Narrative Obstacle Courses

UDL 1.2 UDL 4.1

In Narrative Obstacle Courses, students simultaneously build literary comprehension and sensory-motor integration skills by acting out parts of a text using gym or occupational therapy equipment to represent different story elements. A teacher physically constructs an environment to symbolize a story setting (e.g., a large wedge cushion as a mountain) and fine motor materials to support mimicking actions throughout a story (e.g., playdough as pizza dough). Narrative Obstacle Courses help students develop the ability to plan, sequence, execute, and adjust performance of a multi-step task (e.g., packing backpack, class projects) while also building understanding of story elements (e.g., plot, characters, setting). While this type of kinesthetic activity is particularly effective with early childhood learners and students with executive functioning disorders, it can be implemented at many grade levels to support cognitive and language development.

Implementation Tips

Text Selection
Choose texts that offer rich story elements (e.g., characters, clear sequential steps, familiar settings, conflict, resolution). Begin with simplified texts with fewer sequential steps (e.g., Three Little Pigs), then gradually introduce more complex storylines (e.g., The Gingerbread Boy).
Space, Equipment, and Materials
Consult with an Occupational or Physical Therapist to use the OT/PT gross motor space in order to easily access kinesthetic learning equipment (e.g., wedges, bolsters, trampoline, swings, trapeze, therapy balls). Classroom materials can be used to address specific fine-motor skills (e.g., beads, blocks, playdough).
Pictorial Sequence
Provide students with a sequence board of photos, images, or symbols (e.g., on removable velcro tabs) that represent the environment and activities of a Narrative Obstacle Course. Present a demonstration of the course features after reading a text before having students act out a retell of a story.
Minimizing Distraction and Wait Time
Invite small groups of students to use a Narrative Obstacle Course to minimize the whole class waiting for extended period of time.. Make each session interactive for learners in the small group waiting (e.g., count as someone jumps, pass props, taking turns removing sequence board photos as actions are completed).
Documenting Participation
Take pictures or videos of students engaging with the course.
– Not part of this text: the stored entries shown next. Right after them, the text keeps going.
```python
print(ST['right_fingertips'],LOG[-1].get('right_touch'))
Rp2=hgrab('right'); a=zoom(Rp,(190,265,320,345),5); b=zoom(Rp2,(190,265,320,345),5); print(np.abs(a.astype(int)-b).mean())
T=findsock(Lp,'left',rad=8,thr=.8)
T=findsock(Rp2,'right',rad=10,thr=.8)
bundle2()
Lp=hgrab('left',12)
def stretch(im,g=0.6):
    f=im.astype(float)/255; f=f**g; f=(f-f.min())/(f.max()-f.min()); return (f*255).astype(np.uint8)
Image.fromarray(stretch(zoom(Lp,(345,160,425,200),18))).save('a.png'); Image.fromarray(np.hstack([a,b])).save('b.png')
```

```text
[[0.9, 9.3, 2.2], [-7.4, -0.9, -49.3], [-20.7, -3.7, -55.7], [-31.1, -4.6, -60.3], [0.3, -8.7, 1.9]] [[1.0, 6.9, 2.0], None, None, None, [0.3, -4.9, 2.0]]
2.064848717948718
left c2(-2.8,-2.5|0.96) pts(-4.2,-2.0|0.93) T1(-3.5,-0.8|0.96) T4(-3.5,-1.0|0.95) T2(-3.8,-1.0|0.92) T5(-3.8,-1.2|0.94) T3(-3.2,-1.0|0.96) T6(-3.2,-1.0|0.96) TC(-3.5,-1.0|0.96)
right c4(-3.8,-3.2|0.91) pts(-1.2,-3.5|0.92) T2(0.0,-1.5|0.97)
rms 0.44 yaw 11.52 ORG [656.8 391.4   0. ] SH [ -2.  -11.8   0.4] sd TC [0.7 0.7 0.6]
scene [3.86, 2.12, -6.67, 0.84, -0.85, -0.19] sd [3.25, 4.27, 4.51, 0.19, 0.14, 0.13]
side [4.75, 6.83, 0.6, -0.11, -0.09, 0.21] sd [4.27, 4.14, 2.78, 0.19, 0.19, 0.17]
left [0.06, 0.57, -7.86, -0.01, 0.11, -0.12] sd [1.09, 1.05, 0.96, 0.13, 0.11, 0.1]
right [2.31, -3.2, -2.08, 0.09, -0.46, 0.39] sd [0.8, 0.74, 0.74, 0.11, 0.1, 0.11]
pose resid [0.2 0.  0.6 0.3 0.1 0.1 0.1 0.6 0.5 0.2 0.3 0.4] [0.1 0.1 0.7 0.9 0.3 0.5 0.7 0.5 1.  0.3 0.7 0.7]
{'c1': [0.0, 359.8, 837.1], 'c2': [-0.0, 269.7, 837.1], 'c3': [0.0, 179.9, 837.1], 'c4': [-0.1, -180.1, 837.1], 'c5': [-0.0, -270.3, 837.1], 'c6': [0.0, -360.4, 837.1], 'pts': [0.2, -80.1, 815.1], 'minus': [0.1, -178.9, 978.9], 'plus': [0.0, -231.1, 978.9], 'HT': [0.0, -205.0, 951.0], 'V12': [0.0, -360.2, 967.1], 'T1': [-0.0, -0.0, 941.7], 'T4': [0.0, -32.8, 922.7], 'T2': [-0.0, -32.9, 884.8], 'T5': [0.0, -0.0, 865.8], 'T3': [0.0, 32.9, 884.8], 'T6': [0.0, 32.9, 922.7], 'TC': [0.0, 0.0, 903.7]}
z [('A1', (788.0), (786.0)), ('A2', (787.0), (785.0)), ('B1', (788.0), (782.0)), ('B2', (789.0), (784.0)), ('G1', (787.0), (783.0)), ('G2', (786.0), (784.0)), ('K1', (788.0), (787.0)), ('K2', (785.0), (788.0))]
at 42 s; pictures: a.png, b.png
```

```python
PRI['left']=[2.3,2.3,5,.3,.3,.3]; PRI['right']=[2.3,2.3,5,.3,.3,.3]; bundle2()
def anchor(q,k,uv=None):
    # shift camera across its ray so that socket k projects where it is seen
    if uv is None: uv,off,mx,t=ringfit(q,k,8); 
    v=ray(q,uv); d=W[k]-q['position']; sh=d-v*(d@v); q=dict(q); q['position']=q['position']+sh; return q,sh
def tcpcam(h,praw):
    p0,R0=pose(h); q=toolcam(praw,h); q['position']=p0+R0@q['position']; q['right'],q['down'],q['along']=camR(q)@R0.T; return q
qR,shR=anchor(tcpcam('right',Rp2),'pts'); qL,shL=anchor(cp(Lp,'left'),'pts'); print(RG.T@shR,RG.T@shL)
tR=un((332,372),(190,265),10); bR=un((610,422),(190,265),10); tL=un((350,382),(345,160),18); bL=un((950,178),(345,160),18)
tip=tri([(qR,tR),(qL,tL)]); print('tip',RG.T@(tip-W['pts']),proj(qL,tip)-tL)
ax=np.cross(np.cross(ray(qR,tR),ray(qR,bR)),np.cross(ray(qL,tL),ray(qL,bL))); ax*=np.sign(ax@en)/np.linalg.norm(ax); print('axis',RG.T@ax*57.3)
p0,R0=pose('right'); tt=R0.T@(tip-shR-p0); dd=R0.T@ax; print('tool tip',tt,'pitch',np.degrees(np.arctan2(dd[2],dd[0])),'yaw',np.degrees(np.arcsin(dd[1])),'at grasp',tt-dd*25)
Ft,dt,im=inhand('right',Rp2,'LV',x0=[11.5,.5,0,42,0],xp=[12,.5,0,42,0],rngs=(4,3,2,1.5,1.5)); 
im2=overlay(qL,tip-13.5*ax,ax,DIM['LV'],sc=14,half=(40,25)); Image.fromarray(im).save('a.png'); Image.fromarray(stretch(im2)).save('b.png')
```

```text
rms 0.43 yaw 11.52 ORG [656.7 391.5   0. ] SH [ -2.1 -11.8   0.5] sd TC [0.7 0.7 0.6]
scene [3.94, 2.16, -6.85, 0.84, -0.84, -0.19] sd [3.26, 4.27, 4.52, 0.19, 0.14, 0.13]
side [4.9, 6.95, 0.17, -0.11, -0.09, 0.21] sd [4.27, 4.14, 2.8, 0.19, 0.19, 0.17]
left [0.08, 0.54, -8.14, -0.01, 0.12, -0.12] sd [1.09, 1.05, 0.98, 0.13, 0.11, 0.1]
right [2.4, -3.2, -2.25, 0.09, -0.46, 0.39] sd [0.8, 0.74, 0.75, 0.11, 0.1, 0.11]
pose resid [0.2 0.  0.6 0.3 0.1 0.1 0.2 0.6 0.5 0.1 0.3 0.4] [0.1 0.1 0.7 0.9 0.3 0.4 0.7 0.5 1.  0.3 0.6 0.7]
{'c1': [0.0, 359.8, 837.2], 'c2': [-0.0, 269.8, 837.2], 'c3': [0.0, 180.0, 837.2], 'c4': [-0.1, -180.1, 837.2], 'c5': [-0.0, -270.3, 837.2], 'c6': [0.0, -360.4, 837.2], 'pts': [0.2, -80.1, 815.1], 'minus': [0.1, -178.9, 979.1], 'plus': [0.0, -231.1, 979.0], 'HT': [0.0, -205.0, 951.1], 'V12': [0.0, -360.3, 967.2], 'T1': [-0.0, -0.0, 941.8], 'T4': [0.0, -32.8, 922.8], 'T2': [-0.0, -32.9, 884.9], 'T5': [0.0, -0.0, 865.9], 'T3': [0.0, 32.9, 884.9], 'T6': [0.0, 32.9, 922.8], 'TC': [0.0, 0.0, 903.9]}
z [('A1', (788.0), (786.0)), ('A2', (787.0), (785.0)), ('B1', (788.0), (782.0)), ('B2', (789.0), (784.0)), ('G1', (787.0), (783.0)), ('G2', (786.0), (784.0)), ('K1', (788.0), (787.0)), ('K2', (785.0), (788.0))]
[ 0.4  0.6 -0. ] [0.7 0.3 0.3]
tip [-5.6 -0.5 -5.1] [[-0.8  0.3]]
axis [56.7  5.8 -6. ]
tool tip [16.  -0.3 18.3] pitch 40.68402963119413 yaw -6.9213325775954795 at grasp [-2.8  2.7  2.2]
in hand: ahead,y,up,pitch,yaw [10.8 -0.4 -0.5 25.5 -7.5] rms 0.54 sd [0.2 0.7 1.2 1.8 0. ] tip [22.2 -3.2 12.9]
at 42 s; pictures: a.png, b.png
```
This documentation can be replayed or shown the next time the book is read, and also creates opportunities to discuss how it felt to participate in the actions as well as comparing and contrasting experiences with what happened in an actual text.
Promoting Student Input
Allow students overtime to contribute ideas into what features a Narrative Obstacle Course should include based on the events in a text. After reading a text ask students, “What equipment or materials might be good to use for this Narrative Obstacle Course?” and then acknowledge and incorporate student input.
Building A Routine
Plan a consistent time slot in the weekly schedule for students to use a Narrative Obstacle Course by collaborating with related service providers (e.g., OT, PT, Adapted Physical Education Teacher). This will build a routine and allow students to hear a text multiple times before engaging in physical retells.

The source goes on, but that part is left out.